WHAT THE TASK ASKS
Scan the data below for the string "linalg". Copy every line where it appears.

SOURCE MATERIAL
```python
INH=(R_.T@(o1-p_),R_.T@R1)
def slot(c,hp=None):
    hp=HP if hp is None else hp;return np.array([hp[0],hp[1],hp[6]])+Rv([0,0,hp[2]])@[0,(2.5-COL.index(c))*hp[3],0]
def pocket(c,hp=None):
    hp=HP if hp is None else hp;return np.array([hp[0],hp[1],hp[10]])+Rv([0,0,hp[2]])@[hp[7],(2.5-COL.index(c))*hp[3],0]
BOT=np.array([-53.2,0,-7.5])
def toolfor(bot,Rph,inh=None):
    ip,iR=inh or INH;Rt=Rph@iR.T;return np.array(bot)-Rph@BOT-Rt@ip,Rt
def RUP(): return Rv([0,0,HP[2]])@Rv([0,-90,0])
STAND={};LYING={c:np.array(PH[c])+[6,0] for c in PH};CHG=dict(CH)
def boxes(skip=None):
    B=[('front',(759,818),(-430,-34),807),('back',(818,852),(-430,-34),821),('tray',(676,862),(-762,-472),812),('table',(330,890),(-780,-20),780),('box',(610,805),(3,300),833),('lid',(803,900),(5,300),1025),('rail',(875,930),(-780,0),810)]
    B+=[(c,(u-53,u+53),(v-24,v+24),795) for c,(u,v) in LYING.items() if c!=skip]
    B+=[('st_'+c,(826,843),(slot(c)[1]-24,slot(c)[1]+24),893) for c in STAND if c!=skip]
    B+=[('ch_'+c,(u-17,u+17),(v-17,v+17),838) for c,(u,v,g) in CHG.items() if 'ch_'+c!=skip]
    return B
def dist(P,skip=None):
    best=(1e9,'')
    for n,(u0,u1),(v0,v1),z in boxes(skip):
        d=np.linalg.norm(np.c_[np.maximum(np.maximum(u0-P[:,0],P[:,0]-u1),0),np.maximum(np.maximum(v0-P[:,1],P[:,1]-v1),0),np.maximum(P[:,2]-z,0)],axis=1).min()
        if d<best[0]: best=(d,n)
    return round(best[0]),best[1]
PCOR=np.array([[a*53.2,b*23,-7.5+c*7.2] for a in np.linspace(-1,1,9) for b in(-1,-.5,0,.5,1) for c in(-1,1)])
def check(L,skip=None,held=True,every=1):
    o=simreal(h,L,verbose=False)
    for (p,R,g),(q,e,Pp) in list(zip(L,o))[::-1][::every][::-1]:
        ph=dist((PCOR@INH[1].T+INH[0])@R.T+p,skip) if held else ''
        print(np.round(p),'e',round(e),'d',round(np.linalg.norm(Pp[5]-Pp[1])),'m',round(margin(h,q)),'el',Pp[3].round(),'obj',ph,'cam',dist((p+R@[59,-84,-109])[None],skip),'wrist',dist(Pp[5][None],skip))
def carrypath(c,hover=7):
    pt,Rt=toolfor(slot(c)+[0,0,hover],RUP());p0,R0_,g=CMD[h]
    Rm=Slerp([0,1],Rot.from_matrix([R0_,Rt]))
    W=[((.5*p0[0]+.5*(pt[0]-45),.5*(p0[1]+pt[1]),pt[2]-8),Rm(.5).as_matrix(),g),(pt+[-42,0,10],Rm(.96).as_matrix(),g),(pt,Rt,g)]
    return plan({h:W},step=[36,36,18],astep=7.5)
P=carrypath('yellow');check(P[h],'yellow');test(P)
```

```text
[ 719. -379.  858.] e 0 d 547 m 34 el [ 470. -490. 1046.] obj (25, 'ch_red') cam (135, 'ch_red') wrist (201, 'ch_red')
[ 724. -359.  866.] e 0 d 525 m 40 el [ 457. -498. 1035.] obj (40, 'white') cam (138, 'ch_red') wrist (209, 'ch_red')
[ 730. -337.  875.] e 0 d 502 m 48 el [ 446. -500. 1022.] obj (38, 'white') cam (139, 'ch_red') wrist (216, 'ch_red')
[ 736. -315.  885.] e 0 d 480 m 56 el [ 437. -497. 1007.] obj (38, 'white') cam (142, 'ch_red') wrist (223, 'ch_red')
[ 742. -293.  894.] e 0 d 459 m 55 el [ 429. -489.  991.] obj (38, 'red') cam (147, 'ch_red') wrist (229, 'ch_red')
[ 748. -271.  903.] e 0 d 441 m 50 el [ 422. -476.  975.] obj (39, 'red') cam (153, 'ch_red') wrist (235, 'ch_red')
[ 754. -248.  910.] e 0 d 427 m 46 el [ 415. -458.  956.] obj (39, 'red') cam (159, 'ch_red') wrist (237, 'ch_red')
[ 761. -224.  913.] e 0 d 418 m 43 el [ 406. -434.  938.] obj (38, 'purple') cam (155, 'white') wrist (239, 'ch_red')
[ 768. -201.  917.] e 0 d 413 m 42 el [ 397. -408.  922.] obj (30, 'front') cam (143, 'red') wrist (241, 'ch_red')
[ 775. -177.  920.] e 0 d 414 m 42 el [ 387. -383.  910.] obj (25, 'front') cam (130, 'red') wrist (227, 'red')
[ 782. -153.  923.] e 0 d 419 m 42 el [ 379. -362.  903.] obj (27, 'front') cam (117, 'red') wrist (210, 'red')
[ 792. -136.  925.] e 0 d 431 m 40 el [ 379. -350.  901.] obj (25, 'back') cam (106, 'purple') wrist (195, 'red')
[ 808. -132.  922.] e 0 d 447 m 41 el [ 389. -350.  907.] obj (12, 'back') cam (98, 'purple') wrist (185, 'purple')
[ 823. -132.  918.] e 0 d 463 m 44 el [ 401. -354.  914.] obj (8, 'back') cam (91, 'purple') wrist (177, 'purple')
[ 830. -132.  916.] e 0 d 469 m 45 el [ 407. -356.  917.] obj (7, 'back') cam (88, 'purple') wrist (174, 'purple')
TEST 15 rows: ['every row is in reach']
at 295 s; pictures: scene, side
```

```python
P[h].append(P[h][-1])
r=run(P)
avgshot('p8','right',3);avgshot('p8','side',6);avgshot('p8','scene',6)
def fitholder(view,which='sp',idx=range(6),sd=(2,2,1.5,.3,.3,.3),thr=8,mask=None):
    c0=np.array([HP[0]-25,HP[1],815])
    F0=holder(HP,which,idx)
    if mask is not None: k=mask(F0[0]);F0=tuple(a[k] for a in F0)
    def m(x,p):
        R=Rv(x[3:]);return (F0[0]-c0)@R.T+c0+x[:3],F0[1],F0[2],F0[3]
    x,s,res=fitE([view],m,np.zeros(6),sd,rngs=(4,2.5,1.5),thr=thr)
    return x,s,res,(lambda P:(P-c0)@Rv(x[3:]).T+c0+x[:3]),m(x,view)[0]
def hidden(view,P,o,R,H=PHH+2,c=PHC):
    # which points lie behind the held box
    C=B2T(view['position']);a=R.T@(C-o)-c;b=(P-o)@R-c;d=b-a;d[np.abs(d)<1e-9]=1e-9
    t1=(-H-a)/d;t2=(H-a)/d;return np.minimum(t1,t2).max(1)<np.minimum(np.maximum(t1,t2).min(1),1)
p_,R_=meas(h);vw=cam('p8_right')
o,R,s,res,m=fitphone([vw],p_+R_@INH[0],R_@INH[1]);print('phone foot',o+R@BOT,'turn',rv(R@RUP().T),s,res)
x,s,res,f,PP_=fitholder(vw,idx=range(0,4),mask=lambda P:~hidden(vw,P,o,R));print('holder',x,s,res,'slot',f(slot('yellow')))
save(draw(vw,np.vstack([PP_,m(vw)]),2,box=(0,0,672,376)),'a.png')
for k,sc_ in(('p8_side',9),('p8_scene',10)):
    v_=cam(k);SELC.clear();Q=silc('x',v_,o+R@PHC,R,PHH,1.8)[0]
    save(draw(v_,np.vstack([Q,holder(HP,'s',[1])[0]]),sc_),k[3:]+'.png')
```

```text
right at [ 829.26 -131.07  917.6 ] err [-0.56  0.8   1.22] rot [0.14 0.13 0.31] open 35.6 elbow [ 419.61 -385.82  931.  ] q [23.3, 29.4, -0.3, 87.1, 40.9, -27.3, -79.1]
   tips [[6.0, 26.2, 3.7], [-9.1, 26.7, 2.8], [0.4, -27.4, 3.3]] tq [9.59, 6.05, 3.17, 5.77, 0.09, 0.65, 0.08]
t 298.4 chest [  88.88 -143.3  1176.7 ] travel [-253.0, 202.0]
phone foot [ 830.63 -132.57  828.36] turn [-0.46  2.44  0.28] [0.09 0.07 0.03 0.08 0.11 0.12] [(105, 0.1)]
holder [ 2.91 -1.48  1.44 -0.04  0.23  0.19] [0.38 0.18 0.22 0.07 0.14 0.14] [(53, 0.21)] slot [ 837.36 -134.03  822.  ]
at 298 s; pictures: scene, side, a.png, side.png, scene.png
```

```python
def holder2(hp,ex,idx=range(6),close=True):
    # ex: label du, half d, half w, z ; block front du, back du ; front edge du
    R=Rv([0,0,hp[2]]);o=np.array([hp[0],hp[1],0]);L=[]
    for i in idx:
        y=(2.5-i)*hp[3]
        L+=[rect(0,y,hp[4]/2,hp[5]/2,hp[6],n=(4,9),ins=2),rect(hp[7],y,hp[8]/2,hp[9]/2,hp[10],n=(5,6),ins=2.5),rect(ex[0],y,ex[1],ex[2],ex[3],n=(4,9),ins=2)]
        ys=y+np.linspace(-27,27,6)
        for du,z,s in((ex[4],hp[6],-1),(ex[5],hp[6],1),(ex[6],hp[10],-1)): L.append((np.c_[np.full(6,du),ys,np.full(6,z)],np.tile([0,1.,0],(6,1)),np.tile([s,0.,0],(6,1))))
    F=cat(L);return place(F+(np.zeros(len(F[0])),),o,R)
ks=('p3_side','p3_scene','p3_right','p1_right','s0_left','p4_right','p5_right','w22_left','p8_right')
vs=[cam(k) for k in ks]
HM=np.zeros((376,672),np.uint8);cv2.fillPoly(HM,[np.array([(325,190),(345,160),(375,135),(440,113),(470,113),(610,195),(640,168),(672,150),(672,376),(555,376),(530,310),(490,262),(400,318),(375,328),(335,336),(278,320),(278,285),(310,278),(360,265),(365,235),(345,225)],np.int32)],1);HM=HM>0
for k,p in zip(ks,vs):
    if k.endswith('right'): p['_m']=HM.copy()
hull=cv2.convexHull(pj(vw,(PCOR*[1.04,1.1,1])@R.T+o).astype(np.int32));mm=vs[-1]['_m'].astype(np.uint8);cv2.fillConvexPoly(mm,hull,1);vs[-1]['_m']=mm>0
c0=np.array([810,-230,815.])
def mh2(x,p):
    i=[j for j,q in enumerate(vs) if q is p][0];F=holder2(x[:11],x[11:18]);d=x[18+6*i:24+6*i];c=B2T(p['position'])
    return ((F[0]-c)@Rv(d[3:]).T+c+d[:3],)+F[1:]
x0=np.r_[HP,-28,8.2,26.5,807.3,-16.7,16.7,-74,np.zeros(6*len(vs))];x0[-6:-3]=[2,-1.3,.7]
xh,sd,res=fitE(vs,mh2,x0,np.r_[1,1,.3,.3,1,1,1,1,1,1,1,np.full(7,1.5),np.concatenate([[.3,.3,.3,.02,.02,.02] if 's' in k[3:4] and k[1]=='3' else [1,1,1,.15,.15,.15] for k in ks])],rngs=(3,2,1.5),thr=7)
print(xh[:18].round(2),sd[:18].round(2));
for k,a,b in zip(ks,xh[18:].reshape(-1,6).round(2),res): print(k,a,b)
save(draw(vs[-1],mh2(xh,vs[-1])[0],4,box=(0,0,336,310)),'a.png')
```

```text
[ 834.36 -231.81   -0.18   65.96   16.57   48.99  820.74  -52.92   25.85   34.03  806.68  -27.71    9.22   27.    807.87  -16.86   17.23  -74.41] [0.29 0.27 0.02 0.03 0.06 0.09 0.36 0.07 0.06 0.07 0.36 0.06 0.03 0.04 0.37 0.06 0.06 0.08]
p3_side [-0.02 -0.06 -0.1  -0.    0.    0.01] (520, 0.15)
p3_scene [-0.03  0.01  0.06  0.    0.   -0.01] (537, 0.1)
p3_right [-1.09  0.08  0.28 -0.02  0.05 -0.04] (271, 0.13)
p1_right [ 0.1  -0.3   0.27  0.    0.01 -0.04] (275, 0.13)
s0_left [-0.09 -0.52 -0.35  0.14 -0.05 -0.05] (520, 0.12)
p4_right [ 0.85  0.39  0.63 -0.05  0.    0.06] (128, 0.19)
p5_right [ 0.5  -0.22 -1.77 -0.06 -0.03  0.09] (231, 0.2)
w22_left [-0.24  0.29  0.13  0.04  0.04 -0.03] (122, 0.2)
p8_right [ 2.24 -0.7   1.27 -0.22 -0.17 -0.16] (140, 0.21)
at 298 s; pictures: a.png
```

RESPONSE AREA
        d=np.linalg.norm(np.c_[np.maximum(np.maximum(u0-P[:,0],P[:,0]-u1),0),np.maximum(np.maximum(v0-P[:,1],P[:,1]-v1),0),np.maximum(P[:,2]-z,0)],axis=1).min()
        print(np.round(p),'e',round(e),'d',round(np.linalg.norm(Pp[5]-Pp[1])),'m',round(margin(h,q)),'el',Pp[3].round(),'obj',ph,'cam',dist((p+R@[59,-84,-109])[None],skip),'wrist',dist(Pp[5][None],skip))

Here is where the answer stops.